Out of all the senior managers, I get assigned to a toupee wearing piece of shit, who thinks women half his age are attracted to him. Let me see, is it the fat beer gut? The tight pants that expose his flat ass, the hairy chest which is sometimes exposed, the ring on his finger or is it his self-proclaimed “high powered” job that he could lose any day now?
As I walk away, I see him staring at my ass in the reflection of his framed diploma. Columbia.hum. big deal. Still not attracted..actually NEVER!
A half hour later, he comes by my desk again. “Why do you look so tired?” he says, as he licks his lips. “Excuse me?” I say. “You look exhausted”. ” Um, no I feel fine. Thank you.” I say. Like what are you fishing for? You want to hear I had hot, monkey, tantric sex with a complete stranger that I met at a bar last night? Well I’m tired. I commute on the subway every day, work 8-7pm, work out, socialize and need to fend off losers like you.
Where does he get off? It is only 10:15am and I feel like a Doob.
See my history with this man is not exaggerated or overly inflated. One afternoon, fatty with a toupee came back late from a liquid lunch. He was on his way to the bathroom and I was on my way back from the bathroom. He grabbed me and asked me to kiss him. Just my luck, no one was around. I know I should have reported him but I didn’t have the heart. I felt like he was a horny old man who couldn’t control himself. One more time and I will.

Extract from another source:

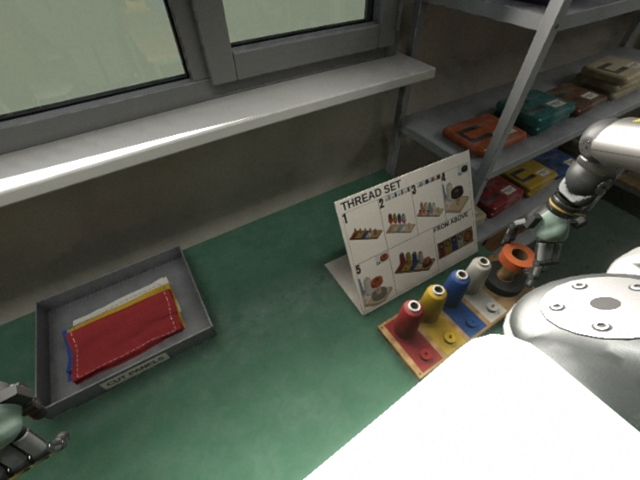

I love that scene in 9 to 5 where Lily Tomlin, Jane Fonda and Dolly Parton plot their revenge on the asshole, perverted boss, Mr. Hart. Doralee (Dolly Parton) tells her story of role reversal, making him turn around in front of her, treating him like a piece of meat. One of the funniest scenes of all time, I think. I wish I could do that to my boss. Believe me, that scene plays in my mind every day I look at that greasy fat ass. Rope him and stuff a hankerchief in his mouth. Make him look like a suckling pig.

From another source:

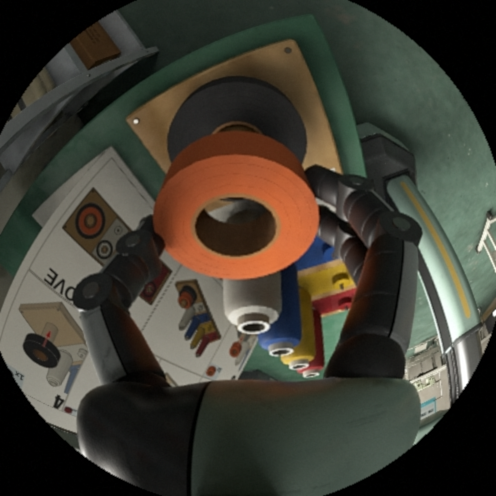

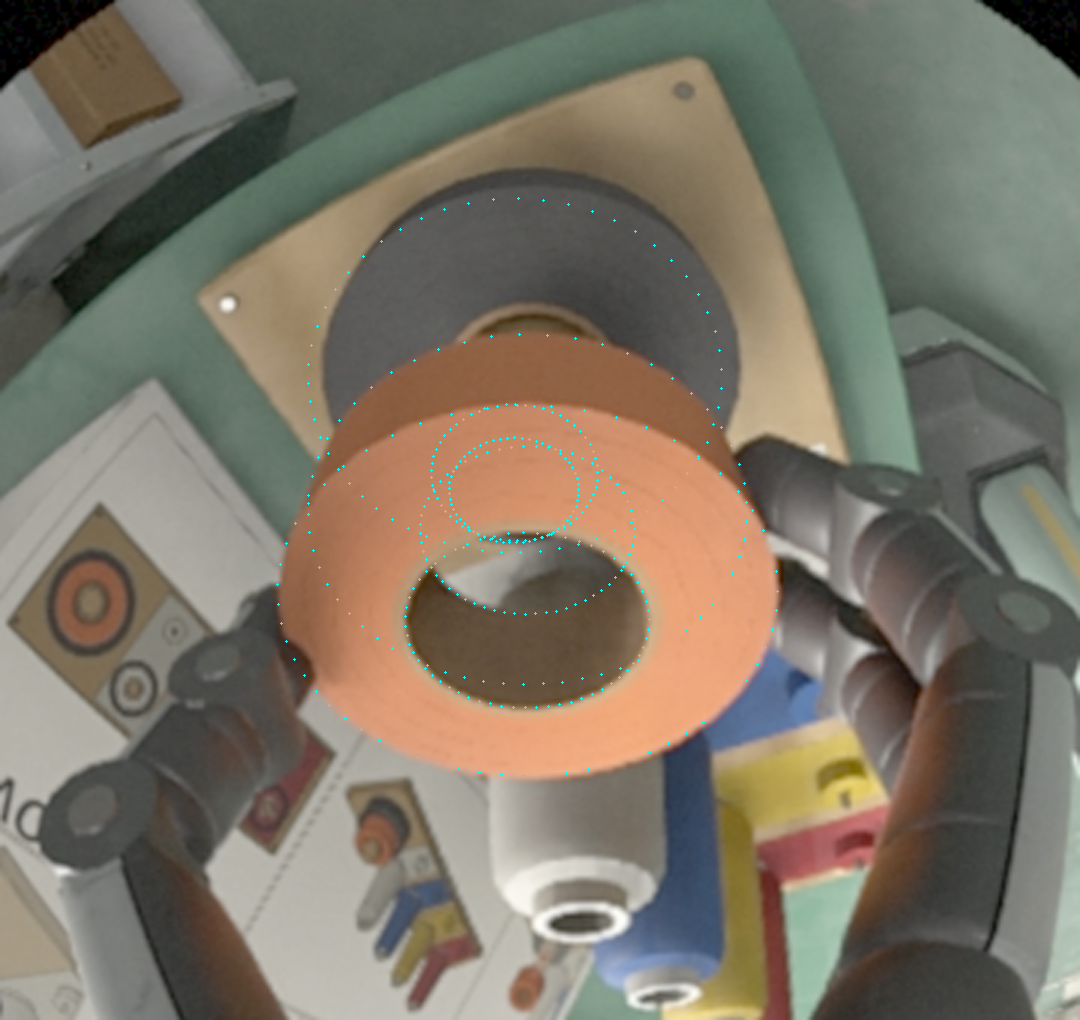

Just this past weekend, I was consoling my friend who was so upset her future married fling was laid off.
The funny thing is, this situation is all too common in corporate America. Manhattan Corporate American. Just this past weekend, I was consoling my friend who was so upset her future married fling was laid off. I wanted to know what she thought she would get out of that relationship? She told me she was looking forward to the hot sex. “Hmm really? So where would you be once the hot sex wears off?” She knew the answer to that all too well… .. To the curb.
I wondered why she went for unavailable men. I asked her. She said that is mostly the type of men that hit on her and at least she has someone, then. It’s pretty pathetic but an all too common thinking for dating women in Manhattan.

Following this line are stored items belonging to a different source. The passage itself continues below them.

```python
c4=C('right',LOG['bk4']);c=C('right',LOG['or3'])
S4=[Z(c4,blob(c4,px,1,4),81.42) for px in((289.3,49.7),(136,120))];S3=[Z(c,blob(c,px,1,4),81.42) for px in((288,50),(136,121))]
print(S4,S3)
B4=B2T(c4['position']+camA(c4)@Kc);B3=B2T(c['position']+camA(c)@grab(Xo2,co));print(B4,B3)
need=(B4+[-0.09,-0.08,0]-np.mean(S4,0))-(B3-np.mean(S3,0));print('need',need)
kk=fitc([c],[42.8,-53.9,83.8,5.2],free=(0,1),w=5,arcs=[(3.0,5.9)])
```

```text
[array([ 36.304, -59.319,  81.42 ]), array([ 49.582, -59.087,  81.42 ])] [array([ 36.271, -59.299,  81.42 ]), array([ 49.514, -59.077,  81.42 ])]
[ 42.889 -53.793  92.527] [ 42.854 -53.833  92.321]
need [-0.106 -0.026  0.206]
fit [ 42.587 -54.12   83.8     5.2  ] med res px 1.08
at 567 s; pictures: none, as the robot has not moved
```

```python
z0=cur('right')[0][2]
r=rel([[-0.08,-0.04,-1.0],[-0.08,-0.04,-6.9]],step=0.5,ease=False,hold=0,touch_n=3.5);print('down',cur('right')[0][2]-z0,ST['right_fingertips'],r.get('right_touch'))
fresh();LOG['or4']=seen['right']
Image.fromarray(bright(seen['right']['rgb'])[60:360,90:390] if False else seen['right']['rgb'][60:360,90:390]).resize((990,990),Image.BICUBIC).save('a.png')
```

I’m not a feminist by any stretch of the imagination but I do know what is right and wrong. So this is my advice for my readers.
To my boss (if you know who you are then I’m getting canned sooner than I thought):
* Keep it in your pants. You have a wife at home who had 3 of your children, who most likely gave up her career and any earning potential to support you and your career. I’m not knocking it, but if so, she deserves respect and definitely does not deserve the man you have turned out to be. I don’t care how much “shopping allowance” you feel justifies your doggie ways.
* You are not attractive. I don’t care how much money you make.
* Cheaters are unattractive.
To the girls with horny bosses:
* If he’s married, it’s not worth it. Perhaps you have a hot boss, therefore you are a bit more lucky than I am. Regardless, he has MAJOR baggage. Kids, $$ tied up. I’m not saying 100% of these relationships don’t work out, but the likelihood he gets a divorce in today’s day and age is very slim.
* You are setting yourself up for disappointment. Even if you convince yourself that it is only about the sex, let’s be honest, eventually women are going to want more.
* These men should join Tool Academy, “nough said. Is there one in New York City? I have a few prospects.